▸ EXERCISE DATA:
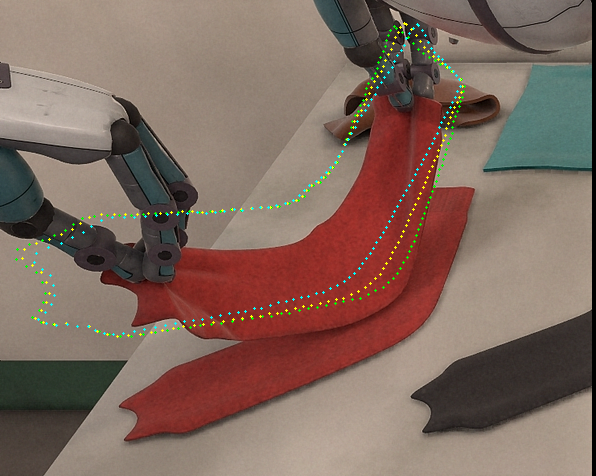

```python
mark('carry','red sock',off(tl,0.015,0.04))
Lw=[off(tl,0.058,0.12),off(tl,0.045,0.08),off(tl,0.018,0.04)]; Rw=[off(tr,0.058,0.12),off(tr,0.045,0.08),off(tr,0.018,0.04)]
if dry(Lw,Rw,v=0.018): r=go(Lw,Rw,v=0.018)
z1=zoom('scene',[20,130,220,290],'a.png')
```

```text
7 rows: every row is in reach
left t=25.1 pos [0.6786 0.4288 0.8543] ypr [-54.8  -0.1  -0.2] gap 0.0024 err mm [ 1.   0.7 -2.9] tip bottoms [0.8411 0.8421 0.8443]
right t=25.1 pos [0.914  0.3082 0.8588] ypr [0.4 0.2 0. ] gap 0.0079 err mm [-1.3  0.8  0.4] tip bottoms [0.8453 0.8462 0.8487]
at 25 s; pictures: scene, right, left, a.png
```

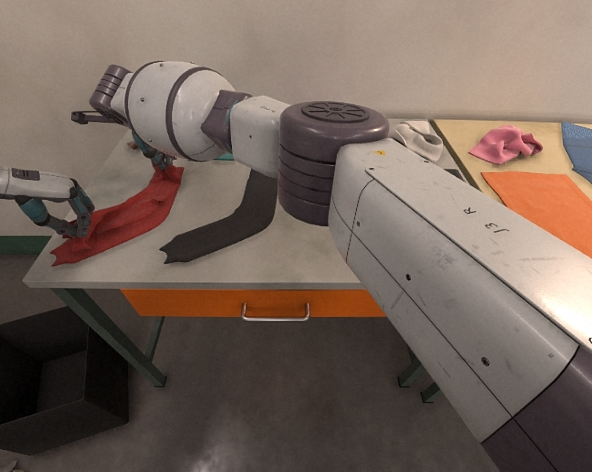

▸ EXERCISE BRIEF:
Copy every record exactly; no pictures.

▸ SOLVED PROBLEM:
```python
mark('carry','red sock',off(tl,0.015,0.04))
Lw=[off(tl,0.058,0.12),off(tl,0.045,0.08),off(tl,0.018,0.04)]; Rw=[off(tr,0.058,0.12),off(tr,0.045,0.08),off(tr,0.018,0.04)]
if dry(Lw,Rw,v=0.018): r=go(Lw,Rw,v=0.018)
z1=zoom('scene',[20,130,220,290],'a.png')
```

```text
7 rows: every row is in reach
left t=25.1 pos [0.6786 0.4288 0.8543] ypr [-54.8  -0.1  -0.2] gap 0.0024 err mm [ 1.   0.7 -2.9] tip bottoms [0.8411 0.8421 0.8443]
right t=25.1 pos [0.914  0.3082 0.8588] ypr [0.4 0.2 0. ] gap 0.0079 err mm [-1.3  0.8  0.4] tip bottoms [0.8453 0.8462 0.8487]
at 25 s; pictures: scene, right, left, a.png
```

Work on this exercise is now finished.